23 Y él dijo: ¿Para qué has de ir a él hoy? No es nueva luna, ni sábado. Y ella respondió: Shalom. 1
24 Después hizo enalbardar una borrica, y dijo al mozo: Guía y anda; y no me hagas detener para que suba, sino cuando yo te lo dijere.
25 Partió pues, y vino al varón de Dios al monte del Karmel. Y cuando el varón de Dios la vió de lejos, dijo a su criado Gejazí: He aquí la Shunamita:
26 te ruego que vayas ahora corriendo a recibirla, y dile: ¿Tienes paz? ¿y tu marido, y tu hijo? Y ella dijo: Shalom.
27 Y luego que llegó al varón de Dios en el monte, asió de sus pies. Y se llegó Gejazí para quitarla; mas el varón de Dios le dijo: Déjala, porque su alma está en amargura, y YHVH me ha encubierto el motivo, y no me lo ha revelado.
28 Y ella dijo: ¿Pedí yo hijo a mi señor? ¿No dije yo, que no me burlases?
29 Entonces dijo él a Gejazí: Ciñe tus lomos, y toma mi bastón en tu mano, y ve; y si alguno te encontrare, no lo saludes; y si alguno te saludare, no le respondas: y pondrás mi bastón sobre el rostro del niño.
30 Y dijo la madre del niño: Vive YHVH, y vive tu alma, que no te dejaré.
31 El entonces se levantó, y la siguió. Y Gejazí había ido delante de ellos, y había puesto el bastón sobre el rostro del niño, mas ni tenía voz ni sentido; y así se había vuelto para encontrar a Elishá; y se lo declaró, diciendo: El mozo no despierta.

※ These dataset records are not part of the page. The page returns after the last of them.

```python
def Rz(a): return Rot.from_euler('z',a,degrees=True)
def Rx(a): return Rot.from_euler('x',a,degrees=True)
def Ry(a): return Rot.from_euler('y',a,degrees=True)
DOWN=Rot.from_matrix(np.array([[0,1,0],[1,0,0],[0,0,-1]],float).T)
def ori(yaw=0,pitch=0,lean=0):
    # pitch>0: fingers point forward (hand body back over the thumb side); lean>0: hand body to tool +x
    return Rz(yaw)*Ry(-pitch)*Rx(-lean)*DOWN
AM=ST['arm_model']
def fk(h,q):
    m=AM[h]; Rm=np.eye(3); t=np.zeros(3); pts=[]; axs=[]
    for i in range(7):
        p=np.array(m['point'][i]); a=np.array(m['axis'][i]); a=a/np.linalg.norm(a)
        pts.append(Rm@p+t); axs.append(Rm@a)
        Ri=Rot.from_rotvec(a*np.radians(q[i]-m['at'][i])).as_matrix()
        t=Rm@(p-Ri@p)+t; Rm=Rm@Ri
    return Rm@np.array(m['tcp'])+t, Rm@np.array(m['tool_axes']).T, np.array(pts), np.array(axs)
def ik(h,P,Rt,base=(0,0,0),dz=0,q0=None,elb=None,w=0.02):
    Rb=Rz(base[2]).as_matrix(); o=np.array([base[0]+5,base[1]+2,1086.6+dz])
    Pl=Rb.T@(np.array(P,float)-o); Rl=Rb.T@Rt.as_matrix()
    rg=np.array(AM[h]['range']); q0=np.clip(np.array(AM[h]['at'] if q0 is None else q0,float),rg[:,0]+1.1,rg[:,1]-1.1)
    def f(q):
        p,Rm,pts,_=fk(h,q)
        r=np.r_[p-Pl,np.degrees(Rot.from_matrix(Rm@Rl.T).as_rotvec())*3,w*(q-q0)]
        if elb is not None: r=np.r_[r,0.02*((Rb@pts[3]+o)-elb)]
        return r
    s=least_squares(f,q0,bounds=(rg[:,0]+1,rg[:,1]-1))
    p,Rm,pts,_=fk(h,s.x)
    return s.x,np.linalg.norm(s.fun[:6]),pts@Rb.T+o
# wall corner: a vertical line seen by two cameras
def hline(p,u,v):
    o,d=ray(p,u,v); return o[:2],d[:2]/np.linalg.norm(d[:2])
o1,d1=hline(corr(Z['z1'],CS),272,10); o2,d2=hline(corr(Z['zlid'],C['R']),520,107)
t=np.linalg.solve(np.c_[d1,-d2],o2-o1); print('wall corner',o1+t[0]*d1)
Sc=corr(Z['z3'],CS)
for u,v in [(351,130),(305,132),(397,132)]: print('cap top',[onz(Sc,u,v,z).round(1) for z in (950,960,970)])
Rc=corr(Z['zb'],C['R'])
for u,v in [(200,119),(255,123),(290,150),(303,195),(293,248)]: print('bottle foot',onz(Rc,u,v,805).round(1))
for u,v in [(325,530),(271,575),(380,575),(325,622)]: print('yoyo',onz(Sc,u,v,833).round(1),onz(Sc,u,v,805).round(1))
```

32 Y venido Elishá a la casa, he aquí el niño que estaba tendido muerto sobre su cama.
33 Entrando él entonces, cerró la puerta sobre ambos, y oró a YHVH.
34 Después subió, y se echó sobre el niño, poniendo su boca sobre la boca de él, y sus ojos sobre sus ojos, y sus manos sobre las manos suyas; así se tendió sobre él, y se calentó la carne del joven.
35 Volviéndose luego, se paseó por la casa a una parte y a otra, y después subió, y se tendió sobre él; y el joven estornudó siete veces, y abrió sus ojos.
36 Entonces llamó él a Gejazí, y le dijo: Llama a esta Shunamita. Y él la llamó. Y entrando ella, él le dijo: Toma tu hijo.
37 Y así que ella entró, se echó a sus pies, y se inclinó a tierra: después tomó su hijo, y salió.
38 Y Elishá se volvió a Gilgal. Había entonces grande hambre en la tierra. Y los hijos de los profetas estaban con él, por lo que dijo a su criado: Pon una grande olla, y haz potaje para los hijos de los profetas.
39 Y salió uno al campo a coger hierbas, y halló una como parra montés, y cogió de ella una faldada de calabazas silvestres: y volvió, y las cortó en la olla del potaje: porque no sabía lo que era.
40 se echó después para que comieran los hombres; pero sucedió que comiendo ellos de aquel guisado, dieron voces, diciendo: ­Varón de Dios, la muerte en la olla! Y no lo pudieron comer.
41 El entonces dijo: Traed harina. Y la esparció en la olla, y dijo: Echa de comer a la gente. Y no hubo más mal en la olla.
42 Vino entonces un hombre de Baal Shalishá, el cual trajo al varón de Dios panes de primicias, veinte panes de cebada, y trigo nuevo en su espiga. Y él dijo: Da a la gente para que coman.
43 Y respondió su sirviente: ¿Cómo he de poner esto delante de cien hombres? Mas él tornó a decir: Da a la gente para que coman, porque así ha dicho YHVH: Comerán, y sobrará.
44 Entonces él lo puso delante de ellos, y comieron, y les sobró, conforme a la palabra de YHVH.

  1. Shalom, quiere decir paz, se utiliza como saludo.